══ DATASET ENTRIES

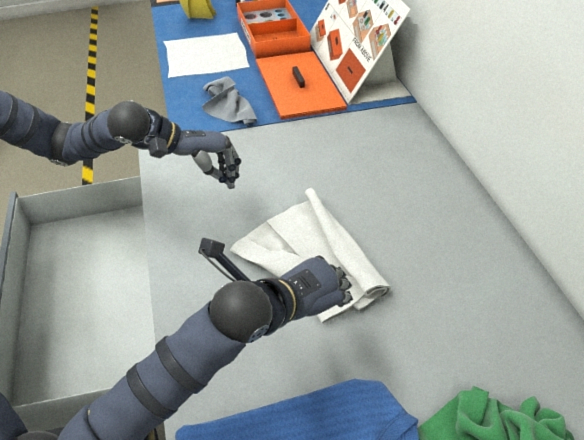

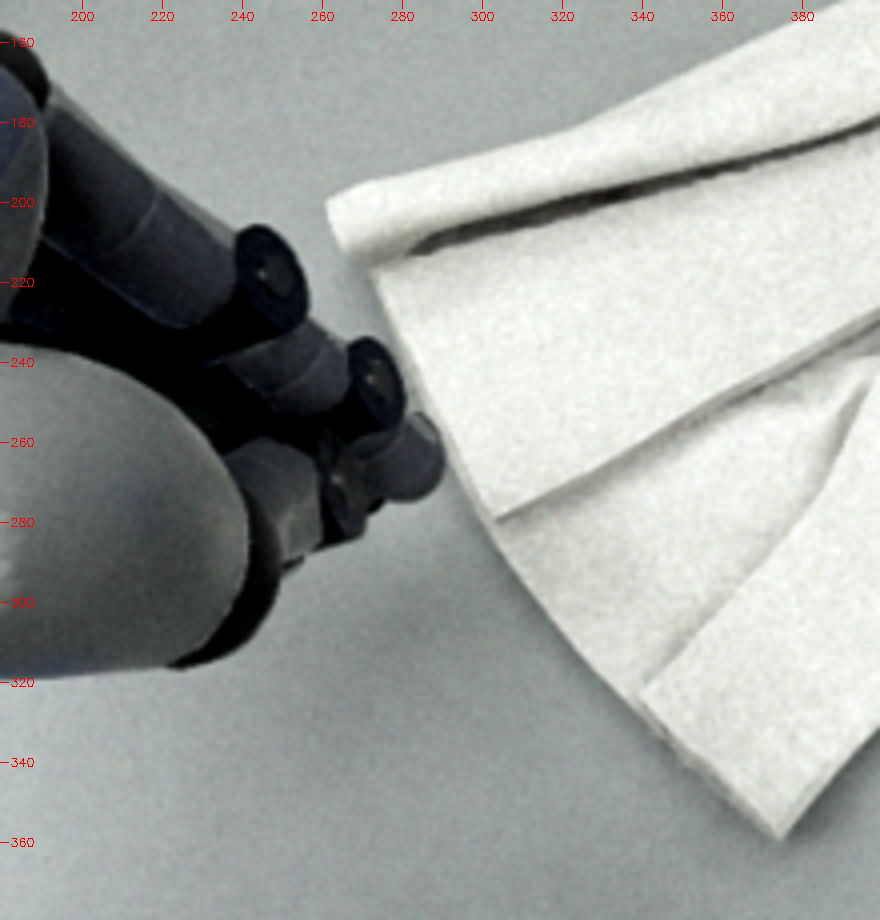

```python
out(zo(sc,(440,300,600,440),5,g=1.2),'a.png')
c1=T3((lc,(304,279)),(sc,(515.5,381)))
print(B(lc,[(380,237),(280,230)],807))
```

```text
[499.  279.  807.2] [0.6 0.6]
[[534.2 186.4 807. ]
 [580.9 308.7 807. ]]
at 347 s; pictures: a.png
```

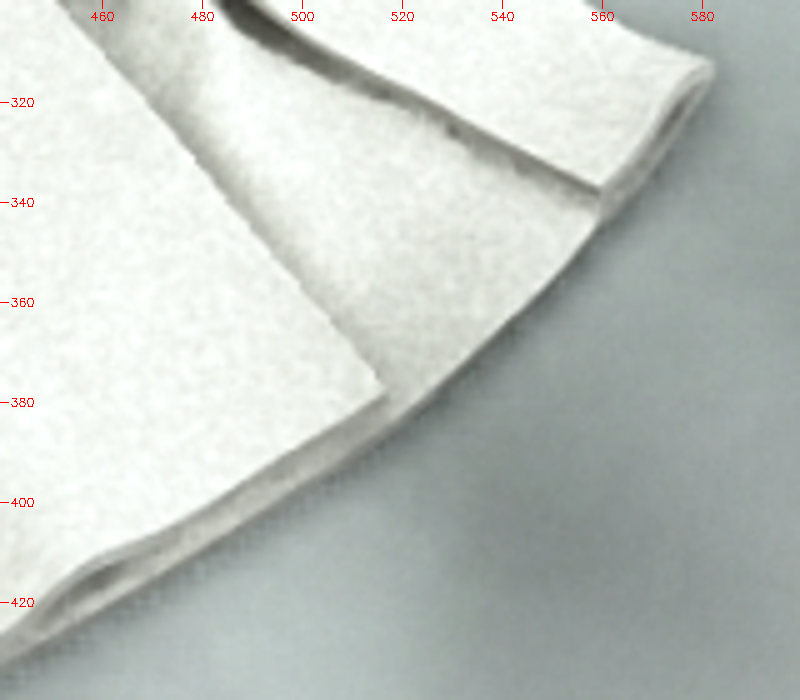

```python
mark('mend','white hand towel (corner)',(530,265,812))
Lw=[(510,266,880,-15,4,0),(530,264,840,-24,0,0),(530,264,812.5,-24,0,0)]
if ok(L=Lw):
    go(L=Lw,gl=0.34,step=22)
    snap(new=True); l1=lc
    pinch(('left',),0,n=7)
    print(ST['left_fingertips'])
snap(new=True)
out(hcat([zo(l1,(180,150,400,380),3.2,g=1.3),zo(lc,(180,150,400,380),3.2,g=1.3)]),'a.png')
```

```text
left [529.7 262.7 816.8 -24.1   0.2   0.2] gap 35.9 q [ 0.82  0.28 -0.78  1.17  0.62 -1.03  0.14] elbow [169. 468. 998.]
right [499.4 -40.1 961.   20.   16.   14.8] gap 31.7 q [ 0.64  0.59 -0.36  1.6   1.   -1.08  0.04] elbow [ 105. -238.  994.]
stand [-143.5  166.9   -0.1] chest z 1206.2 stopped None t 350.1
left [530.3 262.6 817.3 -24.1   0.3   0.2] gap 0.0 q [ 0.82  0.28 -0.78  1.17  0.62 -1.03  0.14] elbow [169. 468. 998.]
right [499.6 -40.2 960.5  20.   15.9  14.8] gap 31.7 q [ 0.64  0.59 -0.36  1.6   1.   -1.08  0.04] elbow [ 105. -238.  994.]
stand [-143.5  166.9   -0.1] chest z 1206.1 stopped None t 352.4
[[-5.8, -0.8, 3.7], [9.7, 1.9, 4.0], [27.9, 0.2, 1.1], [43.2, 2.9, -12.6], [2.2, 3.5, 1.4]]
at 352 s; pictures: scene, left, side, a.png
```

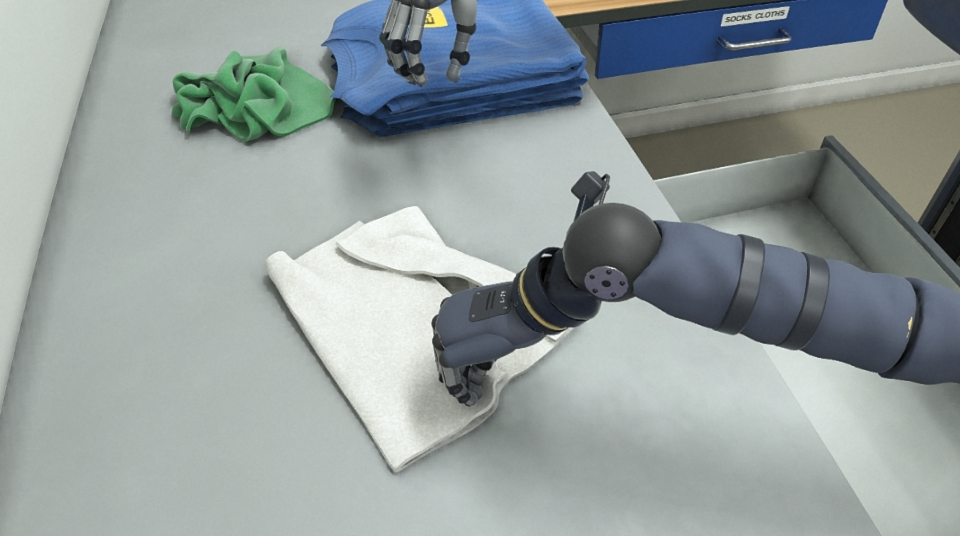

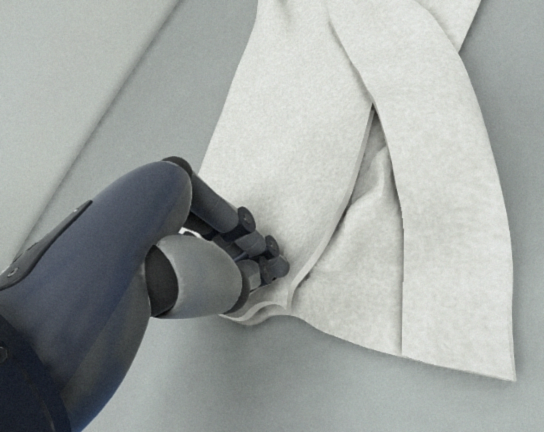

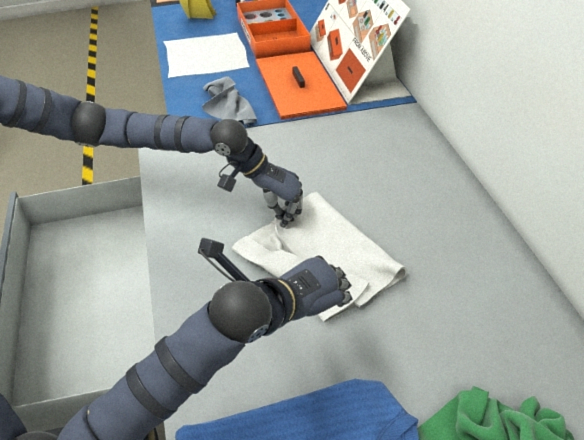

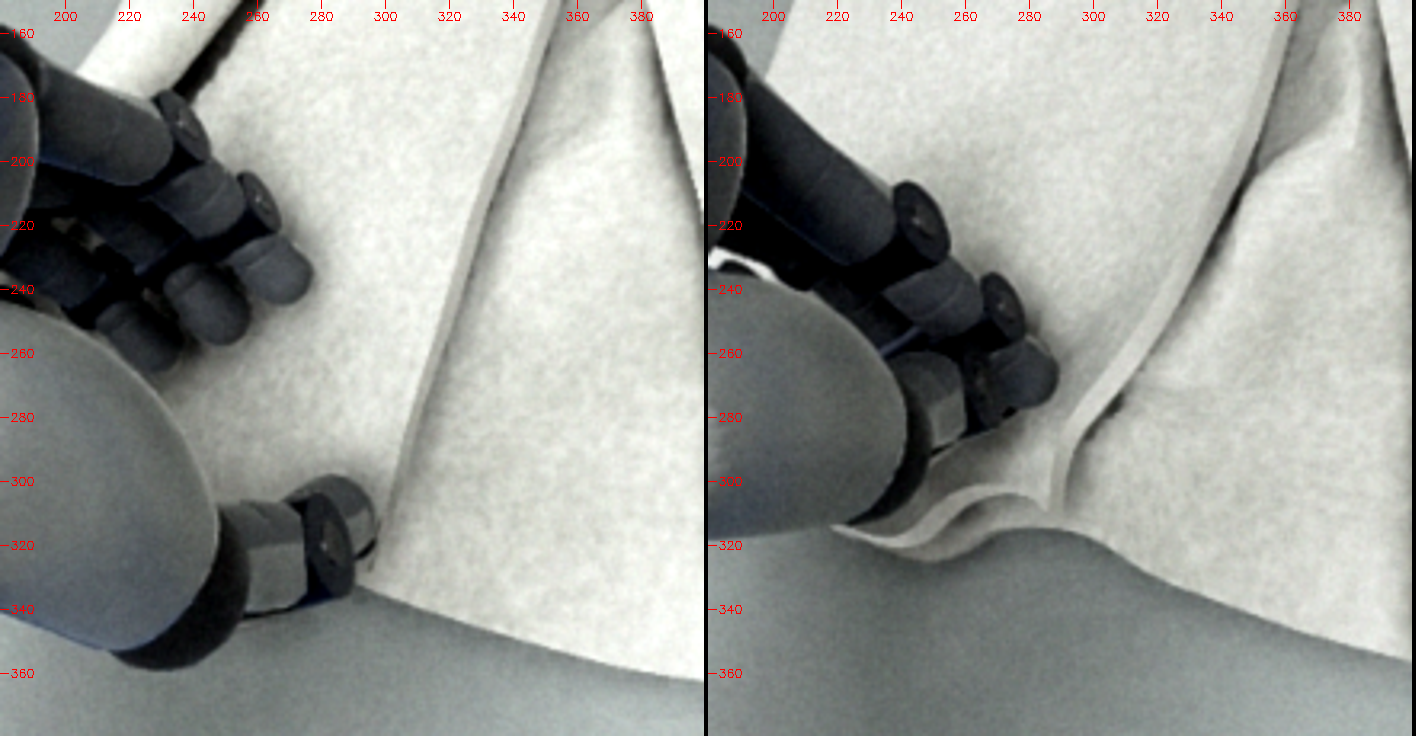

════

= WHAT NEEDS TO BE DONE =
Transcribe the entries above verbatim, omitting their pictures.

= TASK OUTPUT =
```python
out(zo(sc,(440,300,600,440),5,g=1.2),'a.png')
c1=T3((lc,(304,279)),(sc,(515.5,381)))
print(B(lc,[(380,237),(280,230)],807))
```

```text
[499.  279.  807.2] [0.6 0.6]
[[534.2 186.4 807. ]
 [580.9 308.7 807. ]]
at 347 s; pictures: a.png
```


```python
mark('mend','white hand towel (corner)',(530,265,812))
Lw=[(510,266,880,-15,4,0),(530,264,840,-24,0,0),(530,264,812.5,-24,0,0)]
if ok(L=Lw):
    go(L=Lw,gl=0.34,step=22)
    snap(new=True); l1=lc
    pinch(('left',),0,n=7)
    print(ST['left_fingertips'])
snap(new=True)
out(hcat([zo(l1,(180,150,400,380),3.2,g=1.3),zo(lc,(180,150,400,380),3.2,g=1.3)]),'a.png')
```

```text
left [529.7 262.7 816.8 -24.1   0.2   0.2] gap 35.9 q [ 0.82  0.28 -0.78  1.17  0.62 -1.03  0.14] elbow [169. 468. 998.]
right [499.4 -40.1 961.   20.   16.   14.8] gap 31.7 q [ 0.64  0.59 -0.36  1.6   1.   -1.08  0.04] elbow [ 105. -238.  994.]
stand [-143.5  166.9   -0.1] chest z 1206.2 stopped None t 350.1
left [530.3 262.6 817.3 -24.1   0.3   0.2] gap 0.0 q [ 0.82  0.28 -0.78  1.17  0.62 -1.03  0.14] elbow [169. 468. 998.]
right [499.6 -40.2 960.5  20.   15.9  14.8] gap 31.7 q [ 0.64  0.59 -0.36  1.6   1.   -1.08  0.04] elbow [ 105. -238.  994.]
stand [-143.5  166.9   -0.1] chest z 1206.1 stopped None t 352.4
[[-5.8, -0.8, 3.7], [9.7, 1.9, 4.0], [27.9, 0.2, 1.1], [43.2, 2.9, -12.6], [2.2, 3.5, 1.4]]
at 352 s; pictures: scene, left, side, a.png
```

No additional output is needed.